Maybe once you start trying too hard to be funny, you’re no longer funny.
I’ll finish the meeting and be like, “Great, thank you, I’ll go do that!” Then I go do an interview where they want you to be really raw and poignant and heartfelt. And I’m like, okay. [Laughs.] The more I overthink this, the worse it’s going to be. It’s weird. It’s a weird job. Some people are so good at it though. They’re really good at at least faking all of those things.
Tell me a little bit more about the visual world that you wanted to build around the record. To start with, that kind of hunky leading-man archetype seems to have gone, and I read that you dyed your hair the color it was in your childhood…
I mean, the hair is fake too, like everything.

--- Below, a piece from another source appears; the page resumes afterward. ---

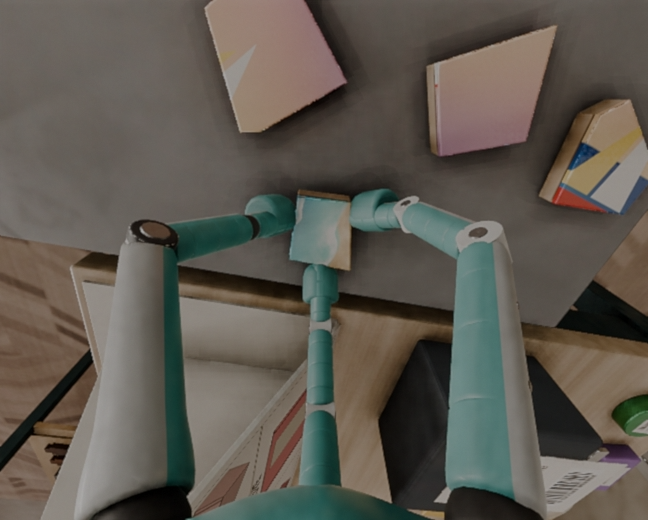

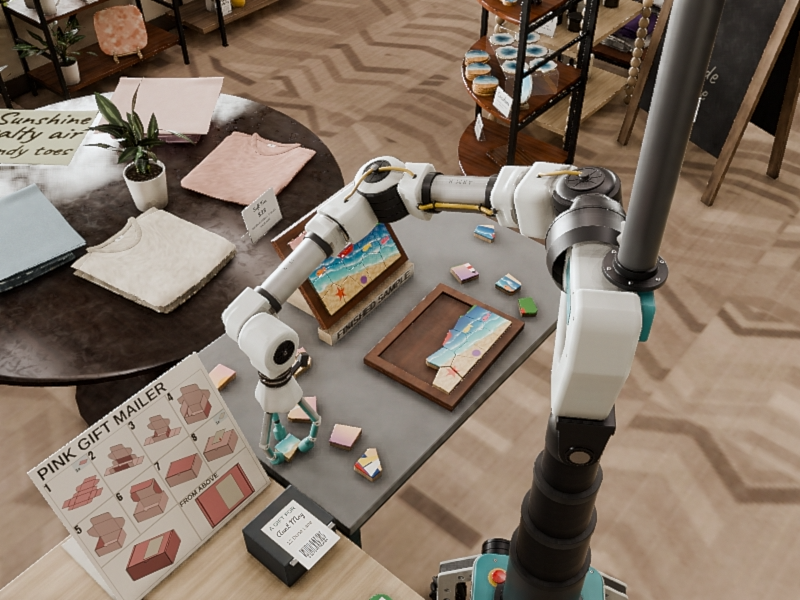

Look, I’m always dead serious about the music. Very serious. With Ugly Season, I want it to have this really snooty, stuffy, arty kind of vibe—I love all of that! But I also feel like I can be stupid and fake and funny, and I found I was craving that a bit more this time. Before Set My Heart on Fire, I was exercising twice a day and I was not eating bread. I was going hard. I was like, I’m going to be a star! Now, I just can’t be bothered to do that. Maybe everybody would like it more if I did, but I can’t. With Cody, I was like, I don’t want to serve at all. I don’t want to serve, but secretly that is the serve, do you know what I mean?
When I sent Cody everything I was thinking about that ended up being the record cover, it was all scenes from movies, it was all dynamics between people. It wasn’t an aesthetic thing; it was, like, an energetic thing. Same with the videos. We talked a lot about what the record is about, and how we wanted things to feel, but we were careful not to get obsessed with a certain look. I still love how I look in the pictures, by the way. And it taught me a lot about that weird kind of icky, dysmorphia-y stuff that has often been the place I start from, and I’ve never really liked any of the things that came out of that. I didn’t really do all that this time, but I feel better about how I look and feel, and so, I don’t know, I think I love the art for the record and the videos so much more.
What about that feeling of it existing out of time and place, or that sense of ambiguity, felt appropriate for this record?
I think because the thing I was trying to get out was complicated, I didn’t want to belabor it. There’s still a sense of humor to it and a wink. Or if it goes into something really earnest, then next it should go into something very disgusting and fun, you know what I mean? All of these things existing at the same time is what’s interesting to me. I think you always want to make something that you would be really excited to watch. And when I watch that video with me in it and all of a sudden I’m screaming. “Yes, yes, yes!”—I’m just so excited about it—that’s a good way to feel, I think.
This interview has been edited and condensed for clarity.